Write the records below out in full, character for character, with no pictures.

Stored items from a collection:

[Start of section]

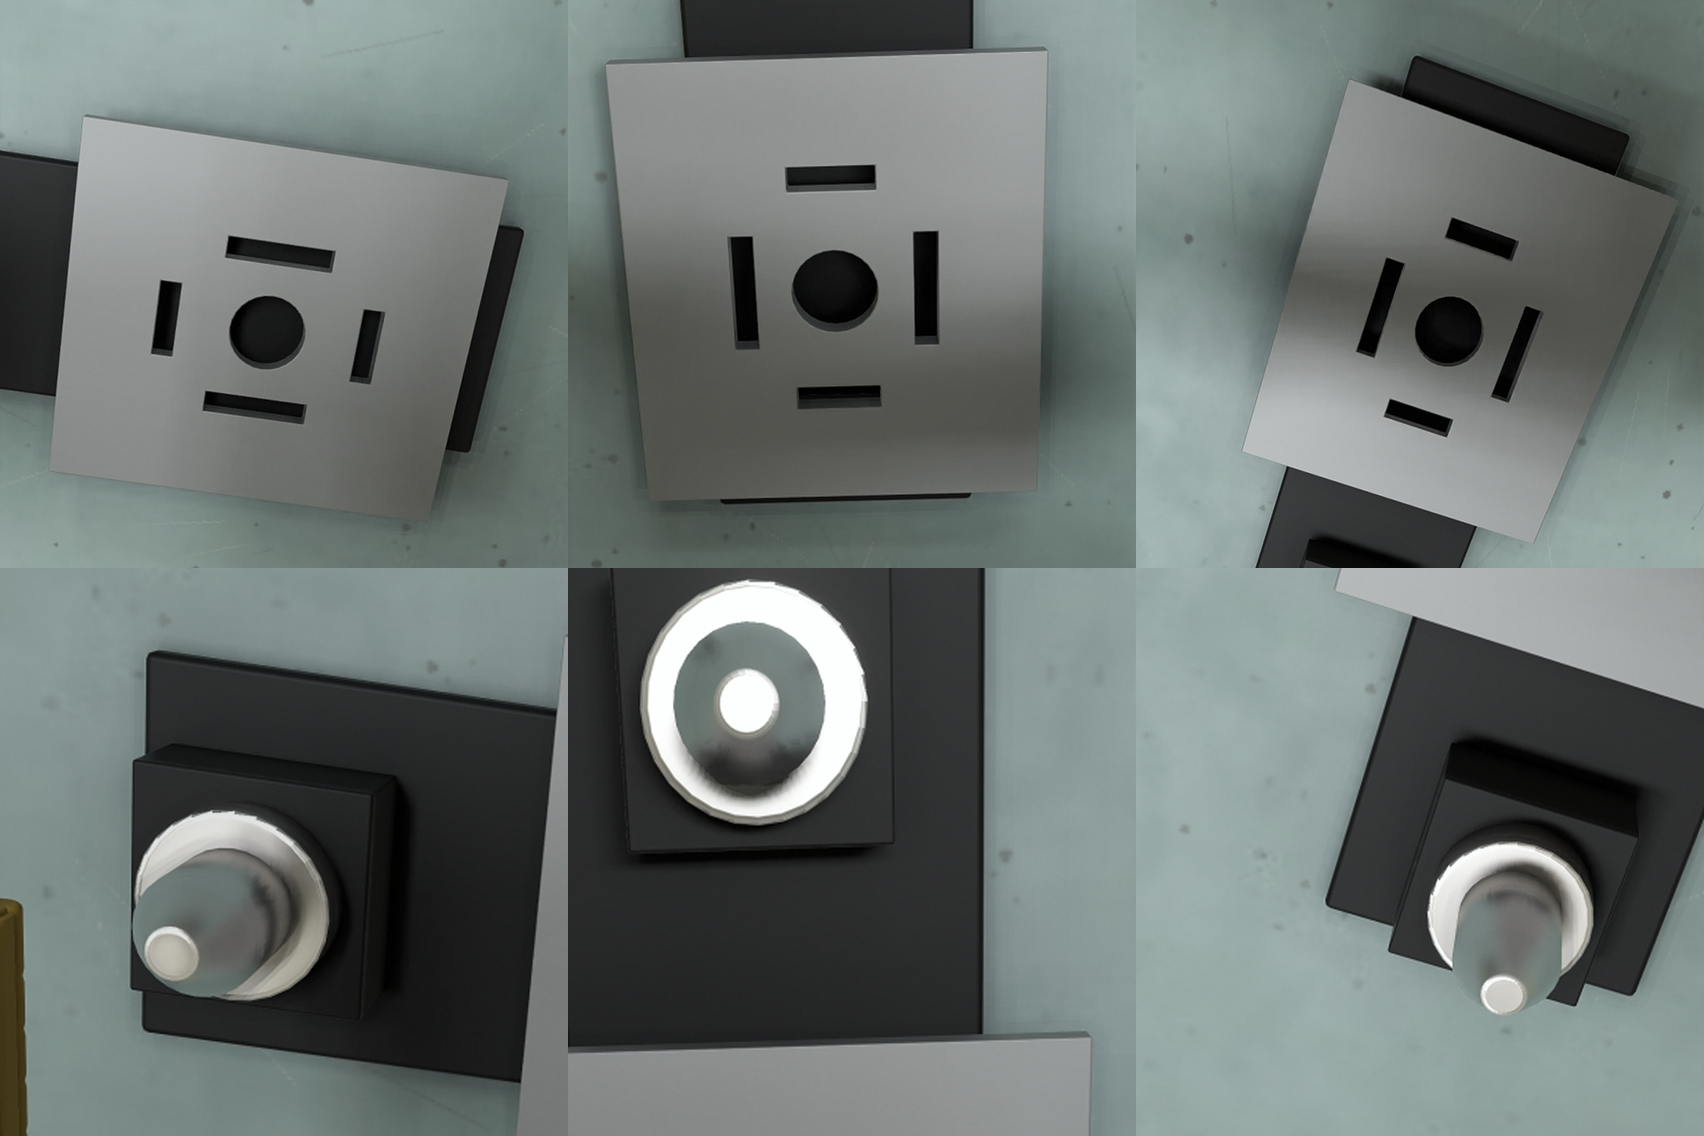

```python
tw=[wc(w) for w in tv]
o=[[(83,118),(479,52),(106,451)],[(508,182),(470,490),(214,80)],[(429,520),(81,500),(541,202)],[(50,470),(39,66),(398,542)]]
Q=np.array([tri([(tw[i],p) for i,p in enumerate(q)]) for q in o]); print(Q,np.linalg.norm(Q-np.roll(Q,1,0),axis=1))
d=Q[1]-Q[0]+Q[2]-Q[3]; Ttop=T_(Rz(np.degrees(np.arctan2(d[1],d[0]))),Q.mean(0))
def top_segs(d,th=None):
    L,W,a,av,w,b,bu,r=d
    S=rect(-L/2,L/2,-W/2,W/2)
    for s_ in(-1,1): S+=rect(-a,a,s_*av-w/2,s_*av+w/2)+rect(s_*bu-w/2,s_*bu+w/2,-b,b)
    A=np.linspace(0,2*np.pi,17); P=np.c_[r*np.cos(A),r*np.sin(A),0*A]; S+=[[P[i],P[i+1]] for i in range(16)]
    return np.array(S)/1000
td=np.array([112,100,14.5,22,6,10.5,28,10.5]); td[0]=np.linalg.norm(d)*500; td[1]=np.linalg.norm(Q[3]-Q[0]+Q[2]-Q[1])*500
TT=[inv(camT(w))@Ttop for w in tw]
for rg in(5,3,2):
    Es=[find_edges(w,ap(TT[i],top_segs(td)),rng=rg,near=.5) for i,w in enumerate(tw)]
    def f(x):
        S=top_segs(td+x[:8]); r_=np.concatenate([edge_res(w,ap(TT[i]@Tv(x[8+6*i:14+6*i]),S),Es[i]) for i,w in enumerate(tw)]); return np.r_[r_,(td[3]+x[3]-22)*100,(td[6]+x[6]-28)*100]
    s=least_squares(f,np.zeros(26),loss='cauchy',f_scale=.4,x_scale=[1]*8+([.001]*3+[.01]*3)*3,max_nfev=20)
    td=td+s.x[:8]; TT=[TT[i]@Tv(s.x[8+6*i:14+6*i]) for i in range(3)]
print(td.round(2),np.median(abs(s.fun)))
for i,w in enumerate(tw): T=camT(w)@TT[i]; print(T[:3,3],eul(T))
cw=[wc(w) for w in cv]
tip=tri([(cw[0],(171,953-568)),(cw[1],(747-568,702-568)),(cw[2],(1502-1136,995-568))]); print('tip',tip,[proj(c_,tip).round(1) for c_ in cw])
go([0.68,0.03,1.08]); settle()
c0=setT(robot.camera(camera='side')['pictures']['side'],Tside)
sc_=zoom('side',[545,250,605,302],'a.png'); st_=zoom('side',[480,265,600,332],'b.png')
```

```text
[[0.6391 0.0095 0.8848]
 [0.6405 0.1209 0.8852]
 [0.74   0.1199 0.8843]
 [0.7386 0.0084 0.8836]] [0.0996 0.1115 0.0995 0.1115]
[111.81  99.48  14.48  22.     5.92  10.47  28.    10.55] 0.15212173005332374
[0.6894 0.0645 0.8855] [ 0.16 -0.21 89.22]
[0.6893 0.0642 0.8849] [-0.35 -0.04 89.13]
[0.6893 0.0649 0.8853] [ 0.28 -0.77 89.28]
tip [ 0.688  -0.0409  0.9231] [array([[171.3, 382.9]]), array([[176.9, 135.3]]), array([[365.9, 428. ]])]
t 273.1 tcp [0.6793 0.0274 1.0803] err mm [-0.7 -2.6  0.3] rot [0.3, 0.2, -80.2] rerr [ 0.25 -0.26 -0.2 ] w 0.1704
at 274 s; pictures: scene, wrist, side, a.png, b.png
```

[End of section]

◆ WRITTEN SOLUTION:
```python
tw=[wc(w) for w in tv]
o=[[(83,118),(479,52),(106,451)],[(508,182),(470,490),(214,80)],[(429,520),(81,500),(541,202)],[(50,470),(39,66),(398,542)]]
Q=np.array([tri([(tw[i],p) for i,p in enumerate(q)]) for q in o]); print(Q,np.linalg.norm(Q-np.roll(Q,1,0),axis=1))
d=Q[1]-Q[0]+Q[2]-Q[3]; Ttop=T_(Rz(np.degrees(np.arctan2(d[1],d[0]))),Q.mean(0))
def top_segs(d,th=None):
    L,W,a,av,w,b,bu,r=d
    S=rect(-L/2,L/2,-W/2,W/2)
    for s_ in(-1,1): S+=rect(-a,a,s_*av-w/2,s_*av+w/2)+rect(s_*bu-w/2,s_*bu+w/2,-b,b)
    A=np.linspace(0,2*np.pi,17); P=np.c_[r*np.cos(A),r*np.sin(A),0*A]; S+=[[P[i],P[i+1]] for i in range(16)]
    return np.array(S)/1000
td=np.array([112,100,14.5,22,6,10.5,28,10.5]); td[0]=np.linalg.norm(d)*500; td[1]=np.linalg.norm(Q[3]-Q[0]+Q[2]-Q[1])*500
TT=[inv(camT(w))@Ttop for w in tw]
for rg in(5,3,2):
    Es=[find_edges(w,ap(TT[i],top_segs(td)),rng=rg,near=.5) for i,w in enumerate(tw)]
    def f(x):
        S=top_segs(td+x[:8]); r_=np.concatenate([edge_res(w,ap(TT[i]@Tv(x[8+6*i:14+6*i]),S),Es[i]) for i,w in enumerate(tw)]); return np.r_[r_,(td[3]+x[3]-22)*100,(td[6]+x[6]-28)*100]
    s=least_squares(f,np.zeros(26),loss='cauchy',f_scale=.4,x_scale=[1]*8+([.001]*3+[.01]*3)*3,max_nfev=20)
    td=td+s.x[:8]; TT=[TT[i]@Tv(s.x[8+6*i:14+6*i]) for i in range(3)]
print(td.round(2),np.median(abs(s.fun)))
for i,w in enumerate(tw): T=camT(w)@TT[i]; print(T[:3,3],eul(T))
cw=[wc(w) for w in cv]
tip=tri([(cw[0],(171,953-568)),(cw[1],(747-568,702-568)),(cw[2],(1502-1136,995-568))]); print('tip',tip,[proj(c_,tip).round(1) for c_ in cw])
go([0.68,0.03,1.08]); settle()
c0=setT(robot.camera(camera='side')['pictures']['side'],Tside)
sc_=zoom('side',[545,250,605,302],'a.png'); st_=zoom('side',[480,265,600,332],'b.png')
```

```text
[[0.6391 0.0095 0.8848]
 [0.6405 0.1209 0.8852]
 [0.74   0.1199 0.8843]
 [0.7386 0.0084 0.8836]] [0.0996 0.1115 0.0995 0.1115]
[111.81  99.48  14.48  22.     5.92  10.47  28.    10.55] 0.15212173005332374
[0.6894 0.0645 0.8855] [ 0.16 -0.21 89.22]
[0.6893 0.0642 0.8849] [-0.35 -0.04 89.13]
[0.6893 0.0649 0.8853] [ 0.28 -0.77 89.28]
tip [ 0.688  -0.0409  0.9231] [array([[171.3, 382.9]]), array([[176.9, 135.3]]), array([[365.9, 428. ]])]
t 273.1 tcp [0.6793 0.0274 1.0803] err mm [-0.7 -2.6  0.3] rot [0.3, 0.2, -80.2] rerr [ 0.25 -0.26 -0.2 ] w 0.1704
at 274 s; pictures: scene, wrist, side, a.png, b.png
```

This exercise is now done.